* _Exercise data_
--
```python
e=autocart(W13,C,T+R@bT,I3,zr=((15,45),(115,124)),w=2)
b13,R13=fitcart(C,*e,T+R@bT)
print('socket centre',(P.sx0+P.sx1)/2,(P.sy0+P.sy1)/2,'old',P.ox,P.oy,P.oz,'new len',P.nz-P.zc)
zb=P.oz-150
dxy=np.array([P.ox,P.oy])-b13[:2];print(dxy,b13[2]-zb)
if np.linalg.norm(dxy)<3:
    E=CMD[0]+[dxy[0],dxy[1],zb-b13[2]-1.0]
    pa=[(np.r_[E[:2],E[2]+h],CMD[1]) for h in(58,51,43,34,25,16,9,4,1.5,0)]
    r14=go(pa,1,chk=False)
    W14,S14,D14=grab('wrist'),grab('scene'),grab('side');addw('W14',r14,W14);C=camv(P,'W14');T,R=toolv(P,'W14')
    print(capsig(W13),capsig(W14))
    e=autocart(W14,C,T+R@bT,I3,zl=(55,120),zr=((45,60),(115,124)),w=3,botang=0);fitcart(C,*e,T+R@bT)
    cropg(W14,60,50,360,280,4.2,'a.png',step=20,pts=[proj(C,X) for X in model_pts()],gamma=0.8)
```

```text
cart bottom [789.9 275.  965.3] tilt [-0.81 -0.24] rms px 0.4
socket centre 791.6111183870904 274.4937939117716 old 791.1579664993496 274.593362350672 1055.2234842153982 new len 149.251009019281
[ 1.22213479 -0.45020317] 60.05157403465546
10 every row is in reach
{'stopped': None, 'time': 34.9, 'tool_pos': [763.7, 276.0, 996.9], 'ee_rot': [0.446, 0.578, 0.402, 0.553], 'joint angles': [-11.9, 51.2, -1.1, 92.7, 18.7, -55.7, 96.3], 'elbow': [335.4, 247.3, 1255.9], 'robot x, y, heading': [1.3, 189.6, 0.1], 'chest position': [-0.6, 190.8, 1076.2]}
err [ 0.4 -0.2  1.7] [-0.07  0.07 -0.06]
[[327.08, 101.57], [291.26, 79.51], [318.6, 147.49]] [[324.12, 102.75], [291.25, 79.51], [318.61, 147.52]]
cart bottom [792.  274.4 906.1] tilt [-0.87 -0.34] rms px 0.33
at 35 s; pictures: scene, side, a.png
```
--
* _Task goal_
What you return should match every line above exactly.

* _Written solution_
```python
e=autocart(W13,C,T+R@bT,I3,zr=((15,45),(115,124)),w=2)
b13,R13=fitcart(C,*e,T+R@bT)
print('socket centre',(P.sx0+P.sx1)/2,(P.sy0+P.sy1)/2,'old',P.ox,P.oy,P.oz,'new len',P.nz-P.zc)
zb=P.oz-150
dxy=np.array([P.ox,P.oy])-b13[:2];print(dxy,b13[2]-zb)
if np.linalg.norm(dxy)<3:
    E=CMD[0]+[dxy[0],dxy[1],zb-b13[2]-1.0]
    pa=[(np.r_[E[:2],E[2]+h],CMD[1]) for h in(58,51,43,34,25,16,9,4,1.5,0)]
    r14=go(pa,1,chk=False)
    W14,S14,D14=grab('wrist'),grab('scene'),grab('side');addw('W14',r14,W14);C=camv(P,'W14');T,R=toolv(P,'W14')
    print(capsig(W13),capsig(W14))
    e=autocart(W14,C,T+R@bT,I3,zl=(55,120),zr=((45,60),(115,124)),w=3,botang=0);fitcart(C,*e,T+R@bT)
    cropg(W14,60,50,360,280,4.2,'a.png',step=20,pts=[proj(C,X) for X in model_pts()],gamma=0.8)
```

```text
cart bottom [789.9 275.  965.3] tilt [-0.81 -0.24] rms px 0.4
socket centre 791.6111183870904 274.4937939117716 old 791.1579664993496 274.593362350672 1055.2234842153982 new len 149.251009019281
[ 1.22213479 -0.45020317] 60.05157403465546
10 every row is in reach
{'stopped': None, 'time': 34.9, 'tool_pos': [763.7, 276.0, 996.9], 'ee_rot': [0.446, 0.578, 0.402, 0.553], 'joint angles': [-11.9, 51.2, -1.1, 92.7, 18.7, -55.7, 96.3], 'elbow': [335.4, 247.3, 1255.9], 'robot x, y, heading': [1.3, 189.6, 0.1], 'chest position': [-0.6, 190.8, 1076.2]}
err [ 0.4 -0.2  1.7] [-0.07  0.07 -0.06]
[[327.08, 101.57], [291.26, 79.51], [318.6, 147.49]] [[324.12, 102.75], [291.25, 79.51], [318.61, 147.52]]
cart bottom [792.  274.4 906.1] tilt [-0.87 -0.34] rms px 0.33
at 35 s; pictures: scene, side, a.png
```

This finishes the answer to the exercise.